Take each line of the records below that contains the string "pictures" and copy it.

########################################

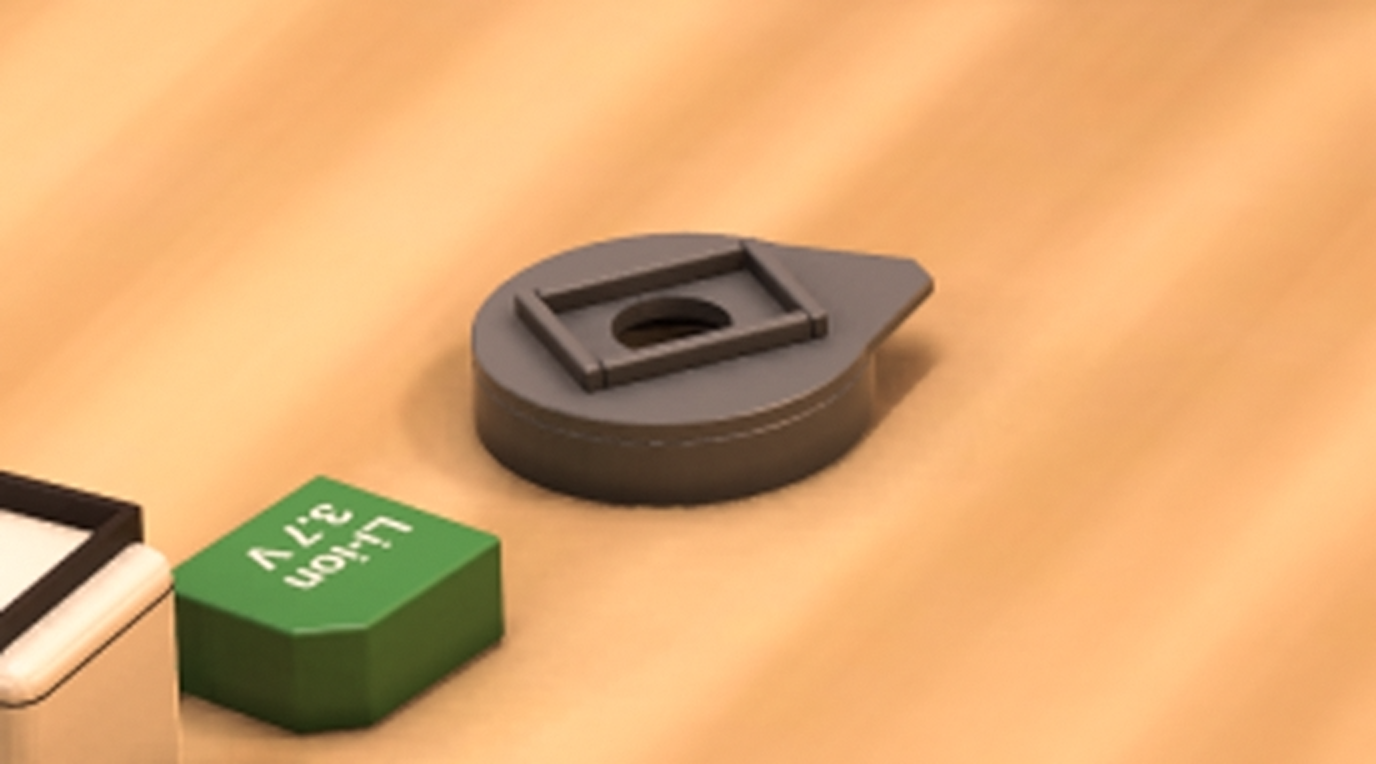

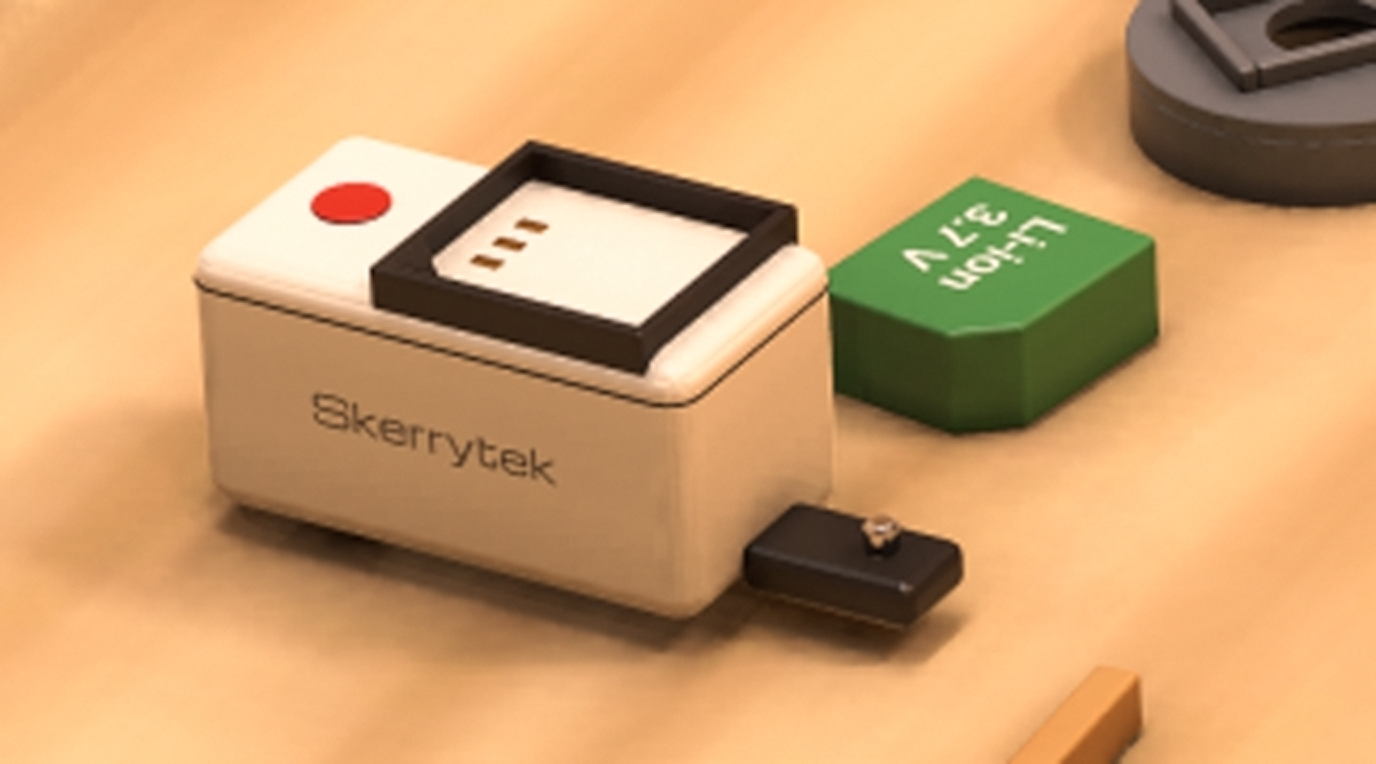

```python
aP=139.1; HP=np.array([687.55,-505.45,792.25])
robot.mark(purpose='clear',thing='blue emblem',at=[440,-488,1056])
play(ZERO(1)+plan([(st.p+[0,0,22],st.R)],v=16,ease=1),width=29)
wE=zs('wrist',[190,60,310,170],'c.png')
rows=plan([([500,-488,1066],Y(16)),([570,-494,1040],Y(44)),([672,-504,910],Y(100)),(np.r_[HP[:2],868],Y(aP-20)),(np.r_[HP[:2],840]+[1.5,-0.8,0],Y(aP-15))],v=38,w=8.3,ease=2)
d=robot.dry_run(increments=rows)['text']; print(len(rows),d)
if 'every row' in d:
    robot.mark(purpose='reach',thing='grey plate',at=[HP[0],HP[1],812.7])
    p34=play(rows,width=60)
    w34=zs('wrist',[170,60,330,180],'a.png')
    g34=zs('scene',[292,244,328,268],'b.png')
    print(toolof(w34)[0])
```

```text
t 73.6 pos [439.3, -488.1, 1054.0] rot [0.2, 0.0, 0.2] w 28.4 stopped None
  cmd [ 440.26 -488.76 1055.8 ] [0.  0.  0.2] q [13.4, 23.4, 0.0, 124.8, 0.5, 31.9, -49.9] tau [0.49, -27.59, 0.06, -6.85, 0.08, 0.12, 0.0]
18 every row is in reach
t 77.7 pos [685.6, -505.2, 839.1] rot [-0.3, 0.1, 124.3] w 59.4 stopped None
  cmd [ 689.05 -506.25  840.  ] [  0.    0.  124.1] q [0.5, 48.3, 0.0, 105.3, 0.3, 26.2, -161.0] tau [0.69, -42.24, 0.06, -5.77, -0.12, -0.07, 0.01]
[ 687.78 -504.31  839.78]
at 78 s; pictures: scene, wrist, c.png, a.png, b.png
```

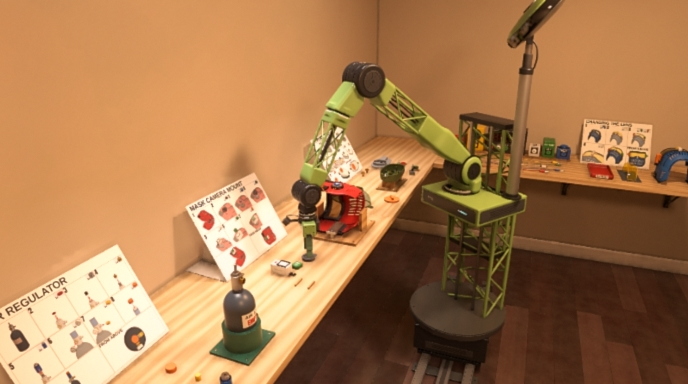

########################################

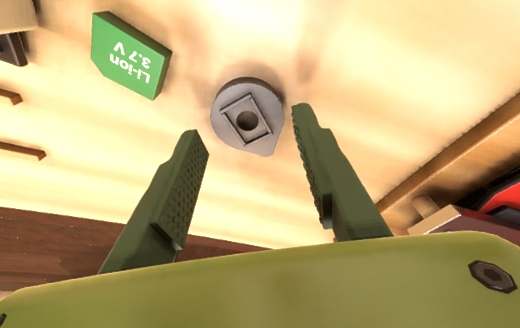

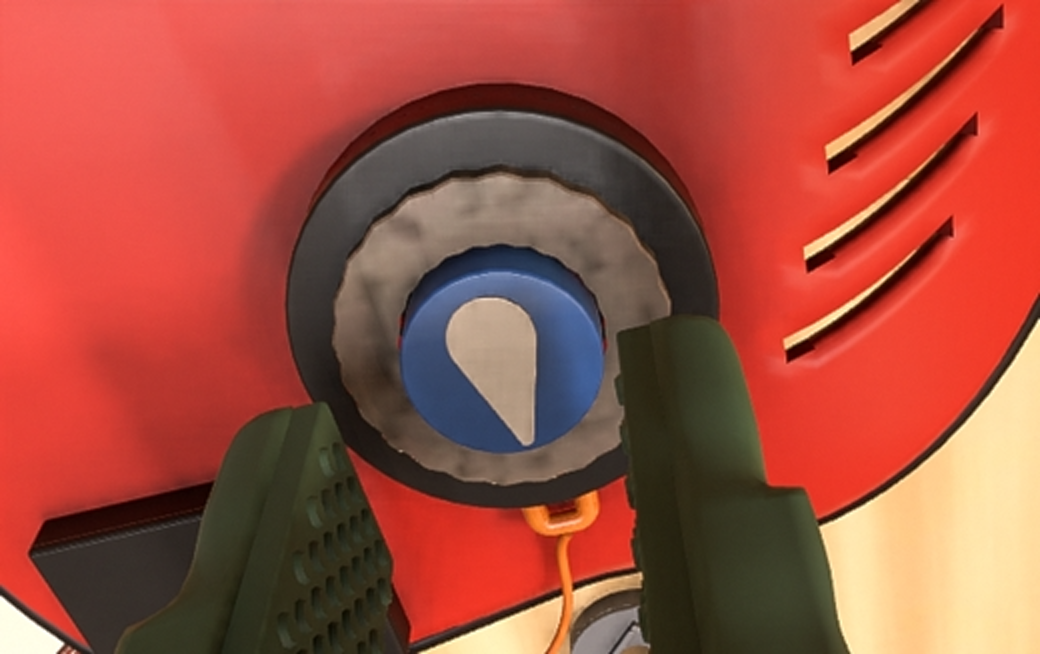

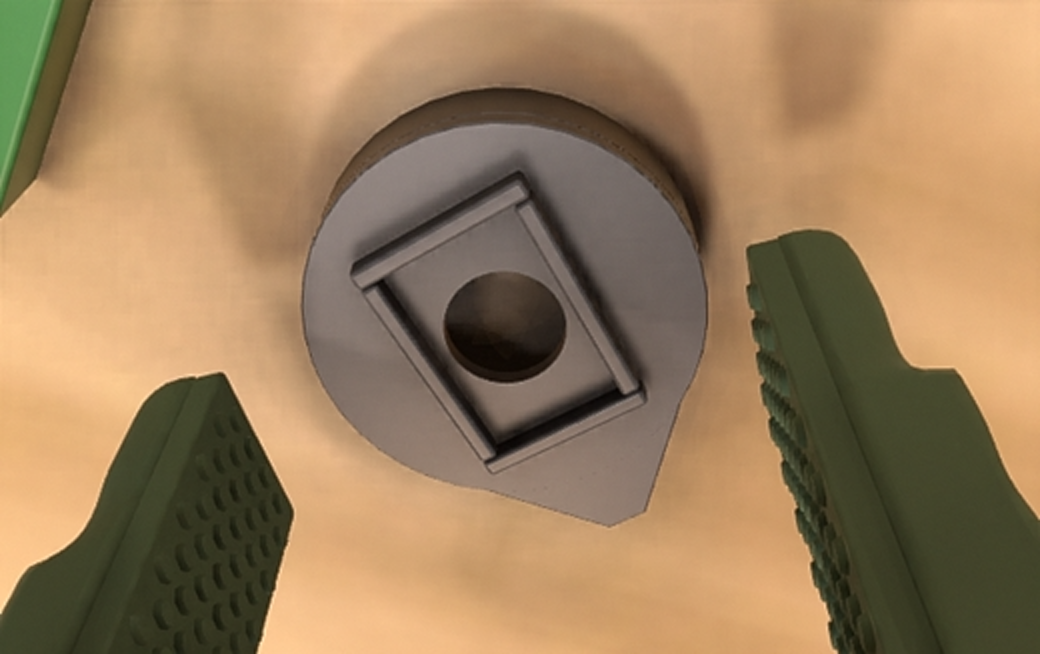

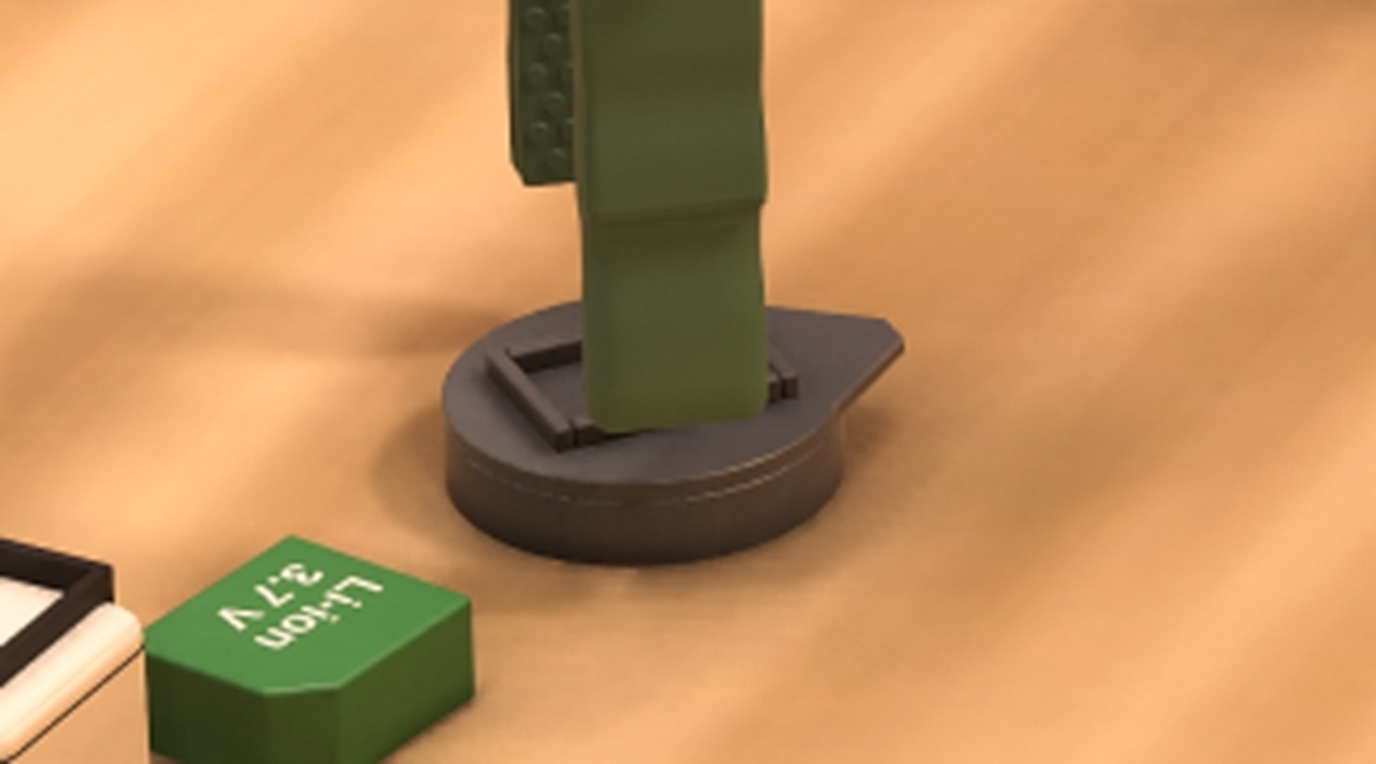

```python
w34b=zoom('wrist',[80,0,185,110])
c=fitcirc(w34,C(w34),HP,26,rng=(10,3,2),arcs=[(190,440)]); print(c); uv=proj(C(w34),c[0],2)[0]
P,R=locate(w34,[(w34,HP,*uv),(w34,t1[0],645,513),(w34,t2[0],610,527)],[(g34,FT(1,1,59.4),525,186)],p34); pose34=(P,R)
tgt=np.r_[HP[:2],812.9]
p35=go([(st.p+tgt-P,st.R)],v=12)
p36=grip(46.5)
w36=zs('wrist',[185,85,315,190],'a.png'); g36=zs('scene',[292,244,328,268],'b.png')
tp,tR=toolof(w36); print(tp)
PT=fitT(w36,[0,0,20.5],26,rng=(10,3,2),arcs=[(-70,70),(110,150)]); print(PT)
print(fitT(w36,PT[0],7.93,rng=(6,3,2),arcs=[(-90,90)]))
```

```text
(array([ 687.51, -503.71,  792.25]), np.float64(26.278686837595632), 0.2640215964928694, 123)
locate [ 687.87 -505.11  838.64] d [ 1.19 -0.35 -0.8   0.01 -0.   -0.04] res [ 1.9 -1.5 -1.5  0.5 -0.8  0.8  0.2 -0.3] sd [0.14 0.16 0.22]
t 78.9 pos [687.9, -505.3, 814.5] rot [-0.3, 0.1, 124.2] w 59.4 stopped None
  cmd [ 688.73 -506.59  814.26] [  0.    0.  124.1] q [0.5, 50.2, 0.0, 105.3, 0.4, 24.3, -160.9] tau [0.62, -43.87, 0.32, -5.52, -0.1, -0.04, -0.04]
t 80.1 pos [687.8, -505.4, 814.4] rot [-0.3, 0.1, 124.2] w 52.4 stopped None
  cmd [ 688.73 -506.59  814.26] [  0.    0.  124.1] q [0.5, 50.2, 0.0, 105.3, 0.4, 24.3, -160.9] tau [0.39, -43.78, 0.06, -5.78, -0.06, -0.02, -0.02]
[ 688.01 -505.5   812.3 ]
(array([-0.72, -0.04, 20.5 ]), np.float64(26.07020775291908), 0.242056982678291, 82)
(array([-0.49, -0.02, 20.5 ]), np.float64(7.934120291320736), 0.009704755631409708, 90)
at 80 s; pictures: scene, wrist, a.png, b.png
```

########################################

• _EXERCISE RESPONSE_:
at 78 s; pictures: scene, wrist, c.png, a.png, b.png
at 80 s; pictures: scene, wrist, a.png, b.png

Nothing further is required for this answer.